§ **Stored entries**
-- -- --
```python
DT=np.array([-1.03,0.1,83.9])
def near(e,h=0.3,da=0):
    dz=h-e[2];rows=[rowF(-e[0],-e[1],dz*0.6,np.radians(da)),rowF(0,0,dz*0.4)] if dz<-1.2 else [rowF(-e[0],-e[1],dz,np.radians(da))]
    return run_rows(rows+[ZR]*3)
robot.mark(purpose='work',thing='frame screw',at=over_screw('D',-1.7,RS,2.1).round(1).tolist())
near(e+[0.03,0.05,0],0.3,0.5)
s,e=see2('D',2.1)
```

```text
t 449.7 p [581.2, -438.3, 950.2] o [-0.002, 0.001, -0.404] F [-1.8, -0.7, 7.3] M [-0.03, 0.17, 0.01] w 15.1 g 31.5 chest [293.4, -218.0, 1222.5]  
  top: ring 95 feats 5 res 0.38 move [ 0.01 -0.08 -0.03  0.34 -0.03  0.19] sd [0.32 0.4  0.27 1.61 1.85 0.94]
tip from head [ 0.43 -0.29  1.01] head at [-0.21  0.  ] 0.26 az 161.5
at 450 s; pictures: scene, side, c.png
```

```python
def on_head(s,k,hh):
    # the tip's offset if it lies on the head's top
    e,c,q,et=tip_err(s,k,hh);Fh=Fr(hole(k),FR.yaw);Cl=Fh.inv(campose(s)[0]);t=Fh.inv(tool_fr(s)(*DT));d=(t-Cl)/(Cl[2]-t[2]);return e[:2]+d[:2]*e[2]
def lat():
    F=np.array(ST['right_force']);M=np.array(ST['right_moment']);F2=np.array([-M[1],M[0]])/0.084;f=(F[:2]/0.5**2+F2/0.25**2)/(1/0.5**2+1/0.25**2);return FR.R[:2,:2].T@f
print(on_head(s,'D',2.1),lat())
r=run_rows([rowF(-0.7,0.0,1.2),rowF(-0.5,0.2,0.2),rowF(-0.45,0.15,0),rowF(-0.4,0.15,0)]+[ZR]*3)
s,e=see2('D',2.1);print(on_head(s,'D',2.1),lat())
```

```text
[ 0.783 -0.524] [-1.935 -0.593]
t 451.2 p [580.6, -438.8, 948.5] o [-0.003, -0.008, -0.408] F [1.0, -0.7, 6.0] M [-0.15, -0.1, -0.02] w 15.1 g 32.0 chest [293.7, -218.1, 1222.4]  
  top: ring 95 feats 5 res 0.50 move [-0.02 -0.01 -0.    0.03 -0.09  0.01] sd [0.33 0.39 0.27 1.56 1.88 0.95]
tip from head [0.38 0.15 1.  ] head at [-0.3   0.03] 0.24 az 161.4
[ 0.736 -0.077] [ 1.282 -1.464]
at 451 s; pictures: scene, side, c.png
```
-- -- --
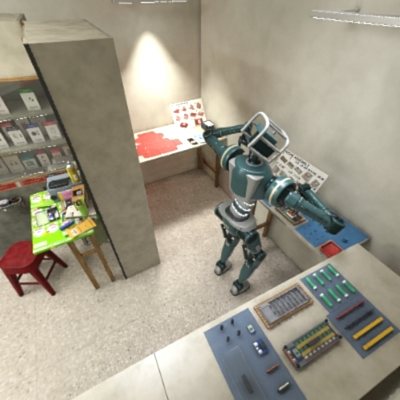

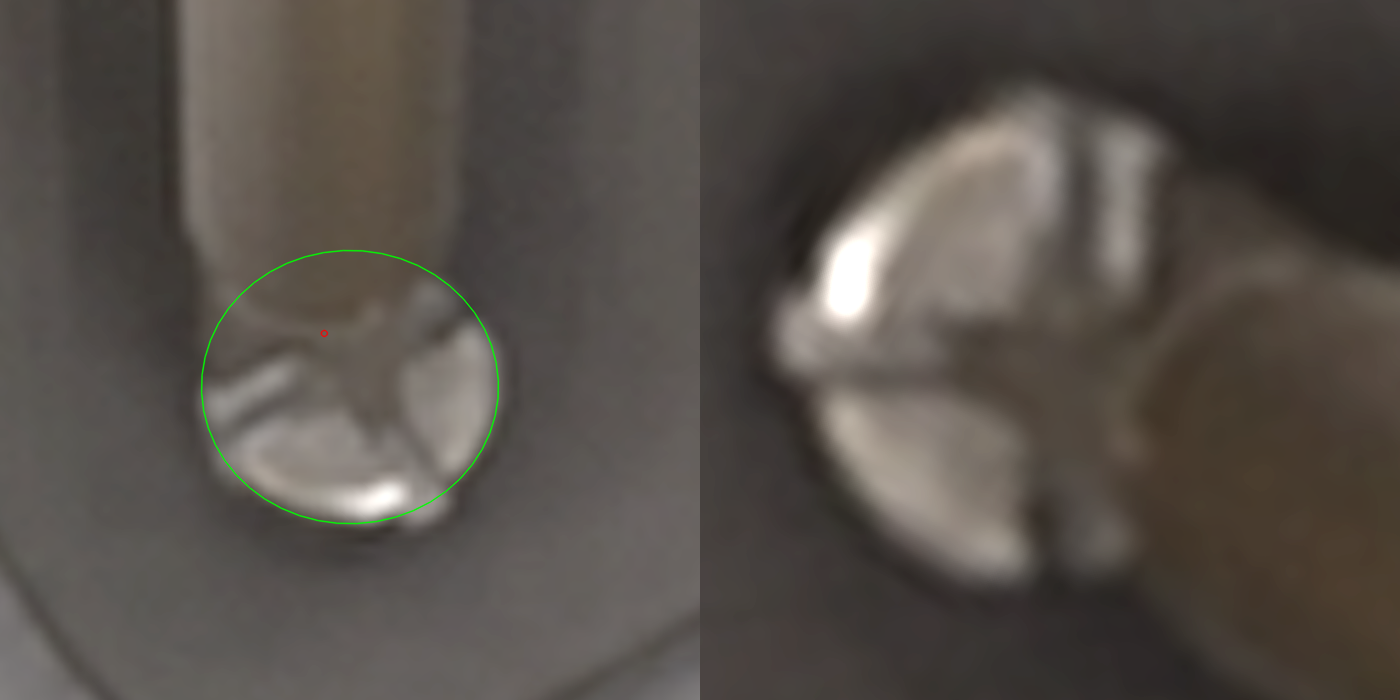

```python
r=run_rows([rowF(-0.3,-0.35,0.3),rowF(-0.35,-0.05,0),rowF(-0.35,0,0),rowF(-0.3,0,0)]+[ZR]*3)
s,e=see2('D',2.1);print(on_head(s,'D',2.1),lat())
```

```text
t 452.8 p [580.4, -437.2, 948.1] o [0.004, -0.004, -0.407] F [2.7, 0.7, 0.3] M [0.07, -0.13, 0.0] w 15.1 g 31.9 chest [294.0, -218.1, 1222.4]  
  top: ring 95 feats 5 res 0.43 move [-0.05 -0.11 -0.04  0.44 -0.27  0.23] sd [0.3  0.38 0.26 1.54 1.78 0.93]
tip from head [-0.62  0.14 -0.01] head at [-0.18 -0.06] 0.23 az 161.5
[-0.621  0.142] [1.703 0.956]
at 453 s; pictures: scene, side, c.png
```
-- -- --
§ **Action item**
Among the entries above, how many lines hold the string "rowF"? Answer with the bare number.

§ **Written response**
3